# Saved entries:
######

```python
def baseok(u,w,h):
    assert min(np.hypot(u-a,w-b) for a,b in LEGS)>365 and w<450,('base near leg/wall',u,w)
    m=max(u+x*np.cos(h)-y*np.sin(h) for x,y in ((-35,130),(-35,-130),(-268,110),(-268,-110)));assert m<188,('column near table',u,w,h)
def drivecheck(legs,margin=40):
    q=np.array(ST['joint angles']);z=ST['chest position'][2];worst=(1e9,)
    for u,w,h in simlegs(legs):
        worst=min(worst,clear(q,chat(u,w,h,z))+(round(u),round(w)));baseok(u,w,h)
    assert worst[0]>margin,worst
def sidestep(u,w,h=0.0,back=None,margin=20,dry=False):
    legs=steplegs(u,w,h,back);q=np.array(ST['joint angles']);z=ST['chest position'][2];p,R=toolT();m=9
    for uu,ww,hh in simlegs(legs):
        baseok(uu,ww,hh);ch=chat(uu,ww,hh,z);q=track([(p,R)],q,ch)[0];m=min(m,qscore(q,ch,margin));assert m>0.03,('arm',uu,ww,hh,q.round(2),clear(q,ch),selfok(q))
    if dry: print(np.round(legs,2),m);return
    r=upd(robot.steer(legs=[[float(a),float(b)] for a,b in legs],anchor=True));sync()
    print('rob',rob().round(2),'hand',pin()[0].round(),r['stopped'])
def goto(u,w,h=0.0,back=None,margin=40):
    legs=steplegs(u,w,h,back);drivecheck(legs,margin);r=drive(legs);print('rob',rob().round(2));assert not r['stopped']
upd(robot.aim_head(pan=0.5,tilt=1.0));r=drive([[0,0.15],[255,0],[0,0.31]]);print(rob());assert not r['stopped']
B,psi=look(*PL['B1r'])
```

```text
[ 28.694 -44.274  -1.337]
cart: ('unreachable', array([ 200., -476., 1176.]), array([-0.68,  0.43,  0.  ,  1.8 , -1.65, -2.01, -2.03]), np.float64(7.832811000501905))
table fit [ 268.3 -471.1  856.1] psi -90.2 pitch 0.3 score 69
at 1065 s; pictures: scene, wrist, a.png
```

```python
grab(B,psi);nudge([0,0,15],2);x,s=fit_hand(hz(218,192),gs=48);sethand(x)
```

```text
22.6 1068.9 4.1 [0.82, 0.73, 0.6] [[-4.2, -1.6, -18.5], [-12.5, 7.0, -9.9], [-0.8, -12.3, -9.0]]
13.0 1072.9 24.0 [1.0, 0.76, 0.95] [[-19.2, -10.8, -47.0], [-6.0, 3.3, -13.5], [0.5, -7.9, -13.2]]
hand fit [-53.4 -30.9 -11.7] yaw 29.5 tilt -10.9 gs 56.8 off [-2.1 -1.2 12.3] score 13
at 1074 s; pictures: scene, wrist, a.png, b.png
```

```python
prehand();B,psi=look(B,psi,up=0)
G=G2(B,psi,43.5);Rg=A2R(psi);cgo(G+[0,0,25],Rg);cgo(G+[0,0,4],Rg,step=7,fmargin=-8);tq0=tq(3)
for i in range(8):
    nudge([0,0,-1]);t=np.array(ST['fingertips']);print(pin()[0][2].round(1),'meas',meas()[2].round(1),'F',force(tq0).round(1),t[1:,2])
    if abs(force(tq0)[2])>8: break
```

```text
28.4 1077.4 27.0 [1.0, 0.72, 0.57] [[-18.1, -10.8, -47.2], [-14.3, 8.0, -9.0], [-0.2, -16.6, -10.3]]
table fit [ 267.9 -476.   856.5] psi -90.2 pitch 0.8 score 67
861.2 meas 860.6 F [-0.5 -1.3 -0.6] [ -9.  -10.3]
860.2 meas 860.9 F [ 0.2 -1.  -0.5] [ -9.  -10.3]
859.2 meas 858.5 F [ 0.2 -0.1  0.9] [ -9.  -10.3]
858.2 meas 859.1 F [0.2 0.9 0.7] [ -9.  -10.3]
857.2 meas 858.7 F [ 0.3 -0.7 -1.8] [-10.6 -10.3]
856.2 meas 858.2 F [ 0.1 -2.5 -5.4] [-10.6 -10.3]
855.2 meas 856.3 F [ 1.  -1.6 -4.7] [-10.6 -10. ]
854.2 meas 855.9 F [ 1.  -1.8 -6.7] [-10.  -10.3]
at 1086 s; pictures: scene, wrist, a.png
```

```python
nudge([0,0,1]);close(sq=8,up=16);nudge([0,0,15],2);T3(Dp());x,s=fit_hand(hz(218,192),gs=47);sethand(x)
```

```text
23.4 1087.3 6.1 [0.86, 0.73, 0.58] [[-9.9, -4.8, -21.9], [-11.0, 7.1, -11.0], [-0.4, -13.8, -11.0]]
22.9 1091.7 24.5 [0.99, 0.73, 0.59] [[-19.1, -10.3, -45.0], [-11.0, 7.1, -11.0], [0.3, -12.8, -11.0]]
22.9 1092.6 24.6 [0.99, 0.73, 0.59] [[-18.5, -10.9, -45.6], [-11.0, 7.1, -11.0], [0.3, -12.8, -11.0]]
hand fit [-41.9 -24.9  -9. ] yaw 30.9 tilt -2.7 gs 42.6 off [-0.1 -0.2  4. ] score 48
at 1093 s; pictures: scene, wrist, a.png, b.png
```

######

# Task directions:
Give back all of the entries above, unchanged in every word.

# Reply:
```python
def baseok(u,w,h):
    assert min(np.hypot(u-a,w-b) for a,b in LEGS)>365 and w<450,('base near leg/wall',u,w)
    m=max(u+x*np.cos(h)-y*np.sin(h) for x,y in ((-35,130),(-35,-130),(-268,110),(-268,-110)));assert m<188,('column near table',u,w,h)
def drivecheck(legs,margin=40):
    q=np.array(ST['joint angles']);z=ST['chest position'][2];worst=(1e9,)
    for u,w,h in simlegs(legs):
        worst=min(worst,clear(q,chat(u,w,h,z))+(round(u),round(w)));baseok(u,w,h)
    assert worst[0]>margin,worst
def sidestep(u,w,h=0.0,back=None,margin=20,dry=False):
    legs=steplegs(u,w,h,back);q=np.array(ST['joint angles']);z=ST['chest position'][2];p,R=toolT();m=9
    for uu,ww,hh in simlegs(legs):
        baseok(uu,ww,hh);ch=chat(uu,ww,hh,z);q=track([(p,R)],q,ch)[0];m=min(m,qscore(q,ch,margin));assert m>0.03,('arm',uu,ww,hh,q.round(2),clear(q,ch),selfok(q))
    if dry: print(np.round(legs,2),m);return
    r=upd(robot.steer(legs=[[float(a),float(b)] for a,b in legs],anchor=True));sync()
    print('rob',rob().round(2),'hand',pin()[0].round(),r['stopped'])
def goto(u,w,h=0.0,back=None,margin=40):
    legs=steplegs(u,w,h,back);drivecheck(legs,margin);r=drive(legs);print('rob',rob().round(2));assert not r['stopped']
upd(robot.aim_head(pan=0.5,tilt=1.0));r=drive([[0,0.15],[255,0],[0,0.31]]);print(rob());assert not r['stopped']
B,psi=look(*PL['B1r'])
```

```text
[ 28.694 -44.274  -1.337]
cart: ('unreachable', array([ 200., -476., 1176.]), array([-0.68,  0.43,  0.  ,  1.8 , -1.65, -2.01, -2.03]), np.float64(7.832811000501905))
table fit [ 268.3 -471.1  856.1] psi -90.2 pitch 0.3 score 69
at 1065 s; pictures: scene, wrist, a.png
```

```python
grab(B,psi);nudge([0,0,15],2);x,s=fit_hand(hz(218,192),gs=48);sethand(x)
```

```text
22.6 1068.9 4.1 [0.82, 0.73, 0.6] [[-4.2, -1.6, -18.5], [-12.5, 7.0, -9.9], [-0.8, -12.3, -9.0]]
13.0 1072.9 24.0 [1.0, 0.76, 0.95] [[-19.2, -10.8, -47.0], [-6.0, 3.3, -13.5], [0.5, -7.9, -13.2]]
hand fit [-53.4 -30.9 -11.7] yaw 29.5 tilt -10.9 gs 56.8 off [-2.1 -1.2 12.3] score 13
at 1074 s; pictures: scene, wrist, a.png, b.png
```

```python
prehand();B,psi=look(B,psi,up=0)
G=G2(B,psi,43.5);Rg=A2R(psi);cgo(G+[0,0,25],Rg);cgo(G+[0,0,4],Rg,step=7,fmargin=-8);tq0=tq(3)
for i in range(8):
    nudge([0,0,-1]);t=np.array(ST['fingertips']);print(pin()[0][2].round(1),'meas',meas()[2].round(1),'F',force(tq0).round(1),t[1:,2])
    if abs(force(tq0)[2])>8: break
```

```text
28.4 1077.4 27.0 [1.0, 0.72, 0.57] [[-18.1, -10.8, -47.2], [-14.3, 8.0, -9.0], [-0.2, -16.6, -10.3]]
table fit [ 267.9 -476.   856.5] psi -90.2 pitch 0.8 score 67
861.2 meas 860.6 F [-0.5 -1.3 -0.6] [ -9.  -10.3]
860.2 meas 860.9 F [ 0.2 -1.  -0.5] [ -9.  -10.3]
859.2 meas 858.5 F [ 0.2 -0.1  0.9] [ -9.  -10.3]
858.2 meas 859.1 F [0.2 0.9 0.7] [ -9.  -10.3]
857.2 meas 858.7 F [ 0.3 -0.7 -1.8] [-10.6 -10.3]
856.2 meas 858.2 F [ 0.1 -2.5 -5.4] [-10.6 -10.3]
855.2 meas 856.3 F [ 1.  -1.6 -4.7] [-10.6 -10. ]
854.2 meas 855.9 F [ 1.  -1.8 -6.7] [-10.  -10.3]
at 1086 s; pictures: scene, wrist, a.png
```

```python
nudge([0,0,1]);close(sq=8,up=16);nudge([0,0,15],2);T3(Dp());x,s=fit_hand(hz(218,192),gs=47);sethand(x)
```

```text
23.4 1087.3 6.1 [0.86, 0.73, 0.58] [[-9.9, -4.8, -21.9], [-11.0, 7.1, -11.0], [-0.4, -13.8, -11.0]]
22.9 1091.7 24.5 [0.99, 0.73, 0.59] [[-19.1, -10.3, -45.0], [-11.0, 7.1, -11.0], [0.3, -12.8, -11.0]]
22.9 1092.6 24.6 [0.99, 0.73, 0.59] [[-18.5, -10.9, -45.6], [-11.0, 7.1, -11.0], [0.3, -12.8, -11.0]]
hand fit [-41.9 -24.9  -9. ] yaw 30.9 tilt -2.7 gs 42.6 off [-0.1 -0.2  4. ] score 48
at 1093 s; pictures: scene, wrist, a.png, b.png
```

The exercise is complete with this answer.